Variant MBL2 genotypes producing low mannose-binding lectin may increase risk of Bacillus Calmette–Guerin osteitis in vaccinated newborns
Article first published online: 6 AUG 2013
©2013 Foundation Acta Pædiatrica. Published by John Wiley & Sons Ltd
Volume 102, Issue 11, pages 1095–1099, November 2013
How to Cite
Pöyhönen, L., Kröger, L., Gröndahl-Yli-Hannuksela, K., Vuononvirta, J., Huhtala, H., He, Q. and Korppi, M. (2013), Variant MBL2 genotypes producing low mannose-binding lectin may increase risk of Bacillus Calmette–Guerin osteitis in vaccinated newborns. Acta Paediatrica, 102: 1095–1099. doi: 10.1111/apa.12360
- Issue published online: 3 OCT 2013
- Article first published online: 6 AUG 2013
- Accepted manuscript online: 19 JUL 2013 04:06AM EST
- Manuscript Accepted: 15 JUL 2013
- Manuscript Revised: 27 JUN 2013
- Manuscript Received: 4 APR 2013
- Bacillus Calmette–Guerin;
- Innate immunity;
- Mannose-binding lectin;
- MBL2 ;
The aim of this study was to evaluate whether mannose-binding lectin (MBL) plays a role in the development of osteitis after Bacillus Calmette–Guerin (BCG) vaccination as a newborn.

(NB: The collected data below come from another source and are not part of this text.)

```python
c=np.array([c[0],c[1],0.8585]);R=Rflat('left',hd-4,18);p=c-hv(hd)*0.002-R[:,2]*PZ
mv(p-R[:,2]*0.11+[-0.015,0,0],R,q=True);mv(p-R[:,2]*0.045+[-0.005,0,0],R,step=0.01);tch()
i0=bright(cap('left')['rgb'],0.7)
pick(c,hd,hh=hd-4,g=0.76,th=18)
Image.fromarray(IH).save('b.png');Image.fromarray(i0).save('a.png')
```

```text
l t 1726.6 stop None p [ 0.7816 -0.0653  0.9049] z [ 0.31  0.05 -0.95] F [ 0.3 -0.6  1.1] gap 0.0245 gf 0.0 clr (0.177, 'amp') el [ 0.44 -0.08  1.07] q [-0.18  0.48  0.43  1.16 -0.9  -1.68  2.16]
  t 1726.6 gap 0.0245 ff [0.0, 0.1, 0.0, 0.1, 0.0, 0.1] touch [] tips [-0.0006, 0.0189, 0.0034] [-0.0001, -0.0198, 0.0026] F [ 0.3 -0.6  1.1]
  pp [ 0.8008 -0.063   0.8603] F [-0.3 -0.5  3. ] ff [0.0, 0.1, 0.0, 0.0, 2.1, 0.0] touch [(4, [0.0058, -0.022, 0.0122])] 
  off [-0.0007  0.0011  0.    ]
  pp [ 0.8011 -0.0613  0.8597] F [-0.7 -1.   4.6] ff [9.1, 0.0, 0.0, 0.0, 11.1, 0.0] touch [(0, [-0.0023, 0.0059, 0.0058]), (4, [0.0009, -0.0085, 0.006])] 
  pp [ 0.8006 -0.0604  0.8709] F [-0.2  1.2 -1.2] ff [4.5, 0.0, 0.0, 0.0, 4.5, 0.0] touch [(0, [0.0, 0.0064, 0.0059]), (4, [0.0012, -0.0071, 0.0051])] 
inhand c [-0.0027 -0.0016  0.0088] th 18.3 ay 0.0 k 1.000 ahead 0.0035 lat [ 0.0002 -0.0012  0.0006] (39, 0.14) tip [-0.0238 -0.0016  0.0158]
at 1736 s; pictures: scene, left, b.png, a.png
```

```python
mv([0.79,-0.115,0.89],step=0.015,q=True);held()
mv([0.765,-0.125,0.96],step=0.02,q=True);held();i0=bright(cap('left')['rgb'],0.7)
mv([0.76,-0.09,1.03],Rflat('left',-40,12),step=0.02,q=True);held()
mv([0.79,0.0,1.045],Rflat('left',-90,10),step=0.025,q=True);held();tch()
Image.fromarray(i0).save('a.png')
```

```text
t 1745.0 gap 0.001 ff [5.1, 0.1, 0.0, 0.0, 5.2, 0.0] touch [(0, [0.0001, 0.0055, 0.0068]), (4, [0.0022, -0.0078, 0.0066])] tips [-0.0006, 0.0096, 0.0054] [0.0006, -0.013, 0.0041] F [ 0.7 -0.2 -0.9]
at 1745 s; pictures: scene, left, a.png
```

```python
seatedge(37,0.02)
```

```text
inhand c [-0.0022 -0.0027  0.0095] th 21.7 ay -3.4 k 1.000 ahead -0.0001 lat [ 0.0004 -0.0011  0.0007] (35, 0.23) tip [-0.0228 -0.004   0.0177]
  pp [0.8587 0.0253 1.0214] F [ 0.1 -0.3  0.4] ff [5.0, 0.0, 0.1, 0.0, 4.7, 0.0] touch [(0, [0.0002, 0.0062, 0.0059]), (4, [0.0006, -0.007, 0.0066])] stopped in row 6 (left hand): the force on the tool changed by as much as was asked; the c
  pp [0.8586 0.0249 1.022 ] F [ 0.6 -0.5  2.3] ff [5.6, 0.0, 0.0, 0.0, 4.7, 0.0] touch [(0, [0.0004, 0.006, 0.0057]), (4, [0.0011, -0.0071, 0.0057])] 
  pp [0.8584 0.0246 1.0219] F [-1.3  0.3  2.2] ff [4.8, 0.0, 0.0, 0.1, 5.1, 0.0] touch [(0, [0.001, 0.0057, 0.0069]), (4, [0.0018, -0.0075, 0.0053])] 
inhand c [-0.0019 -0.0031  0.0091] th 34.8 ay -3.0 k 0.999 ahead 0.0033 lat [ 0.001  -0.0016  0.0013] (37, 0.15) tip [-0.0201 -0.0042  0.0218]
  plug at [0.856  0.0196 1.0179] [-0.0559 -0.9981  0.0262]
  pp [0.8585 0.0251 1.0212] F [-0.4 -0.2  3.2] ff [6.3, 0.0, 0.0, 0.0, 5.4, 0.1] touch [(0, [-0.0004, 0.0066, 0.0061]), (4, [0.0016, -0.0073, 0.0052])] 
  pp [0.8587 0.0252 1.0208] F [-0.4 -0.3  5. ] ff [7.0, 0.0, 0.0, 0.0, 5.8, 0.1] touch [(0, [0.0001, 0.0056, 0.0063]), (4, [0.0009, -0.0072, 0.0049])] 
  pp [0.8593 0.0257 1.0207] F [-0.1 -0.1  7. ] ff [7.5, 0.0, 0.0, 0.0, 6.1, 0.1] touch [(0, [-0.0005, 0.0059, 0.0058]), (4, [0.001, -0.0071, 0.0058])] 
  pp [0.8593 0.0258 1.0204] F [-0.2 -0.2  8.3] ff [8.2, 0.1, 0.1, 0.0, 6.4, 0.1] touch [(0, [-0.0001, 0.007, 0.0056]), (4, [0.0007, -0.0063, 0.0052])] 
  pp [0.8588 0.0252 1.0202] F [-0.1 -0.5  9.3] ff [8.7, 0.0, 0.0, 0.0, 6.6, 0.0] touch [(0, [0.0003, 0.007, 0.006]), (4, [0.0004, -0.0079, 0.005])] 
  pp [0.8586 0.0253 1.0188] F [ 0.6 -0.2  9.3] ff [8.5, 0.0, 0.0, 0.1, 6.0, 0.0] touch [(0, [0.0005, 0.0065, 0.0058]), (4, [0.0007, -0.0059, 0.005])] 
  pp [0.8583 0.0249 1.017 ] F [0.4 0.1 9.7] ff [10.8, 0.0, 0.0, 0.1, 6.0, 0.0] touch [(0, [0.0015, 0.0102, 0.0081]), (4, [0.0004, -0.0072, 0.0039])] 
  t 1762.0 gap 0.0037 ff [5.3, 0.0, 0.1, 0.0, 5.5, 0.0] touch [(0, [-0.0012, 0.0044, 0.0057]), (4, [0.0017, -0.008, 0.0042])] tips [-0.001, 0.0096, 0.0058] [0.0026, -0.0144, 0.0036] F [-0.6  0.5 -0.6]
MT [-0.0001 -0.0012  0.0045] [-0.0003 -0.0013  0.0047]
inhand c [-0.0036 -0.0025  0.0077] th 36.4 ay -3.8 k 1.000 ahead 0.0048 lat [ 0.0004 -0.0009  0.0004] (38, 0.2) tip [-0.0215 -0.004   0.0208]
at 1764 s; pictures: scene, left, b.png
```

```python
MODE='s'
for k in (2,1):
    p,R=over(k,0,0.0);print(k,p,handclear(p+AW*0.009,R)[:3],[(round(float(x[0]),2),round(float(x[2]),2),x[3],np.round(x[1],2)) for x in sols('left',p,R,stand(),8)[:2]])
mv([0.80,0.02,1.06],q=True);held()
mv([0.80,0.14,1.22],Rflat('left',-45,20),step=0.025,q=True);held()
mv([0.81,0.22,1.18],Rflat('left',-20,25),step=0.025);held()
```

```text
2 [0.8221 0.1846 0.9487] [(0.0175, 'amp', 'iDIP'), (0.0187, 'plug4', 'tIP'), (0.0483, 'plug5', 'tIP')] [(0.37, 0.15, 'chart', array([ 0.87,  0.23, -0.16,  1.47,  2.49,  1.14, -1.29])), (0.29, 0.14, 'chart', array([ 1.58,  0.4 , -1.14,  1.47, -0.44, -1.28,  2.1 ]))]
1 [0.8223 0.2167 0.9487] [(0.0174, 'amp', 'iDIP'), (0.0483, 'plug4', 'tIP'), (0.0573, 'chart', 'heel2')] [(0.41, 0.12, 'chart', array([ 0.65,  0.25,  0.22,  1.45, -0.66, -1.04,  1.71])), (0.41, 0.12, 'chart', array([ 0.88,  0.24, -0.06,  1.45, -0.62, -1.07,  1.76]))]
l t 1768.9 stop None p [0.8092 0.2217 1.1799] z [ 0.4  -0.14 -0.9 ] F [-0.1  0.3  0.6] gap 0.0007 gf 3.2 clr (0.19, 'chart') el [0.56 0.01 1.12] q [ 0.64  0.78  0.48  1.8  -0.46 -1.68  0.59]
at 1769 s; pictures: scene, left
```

Blood samples were obtained from 132 former BCG osteitis patients, now aged 21–49 years, and analysed for MBL concentration and MBL2 genotype in a controlled setting.
Variant genotypes in the MBL2 gene were more common in the former BCG osteitis patients (42.4%) than in the population controls (32.3%, p = 0.033). However, MBL concentrations at the age of 21–49 years were not lower in these patients than in the controls in the same age group. The variant MBL2 genotypes were associated with low serum MBL concentrations, and moreover, MBL concentration was not measurable in two of those three patients who were homozygous for the variant MBL2 genotype. Low serum MBL concentrations were not associated with any illnesses in the medical history of the BCG patients, their siblings or children.
Preliminary evidence was found that variant, low-MBL-producing genotypes may be associated with the increased risk of BCG osteitis in vaccinated newborns.